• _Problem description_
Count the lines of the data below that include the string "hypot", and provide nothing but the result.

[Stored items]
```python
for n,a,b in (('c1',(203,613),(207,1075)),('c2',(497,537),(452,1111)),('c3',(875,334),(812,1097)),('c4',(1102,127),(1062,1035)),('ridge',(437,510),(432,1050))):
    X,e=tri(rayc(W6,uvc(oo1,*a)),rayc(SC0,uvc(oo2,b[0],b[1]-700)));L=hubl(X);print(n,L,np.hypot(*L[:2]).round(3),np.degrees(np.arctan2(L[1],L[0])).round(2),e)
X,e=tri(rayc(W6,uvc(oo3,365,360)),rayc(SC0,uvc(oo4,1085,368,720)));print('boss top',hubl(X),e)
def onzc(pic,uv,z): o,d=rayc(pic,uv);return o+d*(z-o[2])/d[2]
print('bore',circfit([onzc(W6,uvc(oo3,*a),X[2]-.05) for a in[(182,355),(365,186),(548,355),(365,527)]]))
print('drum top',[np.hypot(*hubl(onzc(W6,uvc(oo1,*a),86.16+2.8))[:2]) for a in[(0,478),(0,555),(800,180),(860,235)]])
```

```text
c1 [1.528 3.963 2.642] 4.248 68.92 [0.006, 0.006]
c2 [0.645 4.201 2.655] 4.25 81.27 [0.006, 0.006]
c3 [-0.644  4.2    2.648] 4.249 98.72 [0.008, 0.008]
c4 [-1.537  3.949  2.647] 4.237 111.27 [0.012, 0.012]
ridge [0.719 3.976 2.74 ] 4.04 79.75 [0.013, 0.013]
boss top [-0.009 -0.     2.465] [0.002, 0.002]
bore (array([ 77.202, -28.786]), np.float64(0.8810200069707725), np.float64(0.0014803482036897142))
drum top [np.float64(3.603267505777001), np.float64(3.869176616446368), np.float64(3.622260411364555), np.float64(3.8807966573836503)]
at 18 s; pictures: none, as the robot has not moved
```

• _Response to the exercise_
2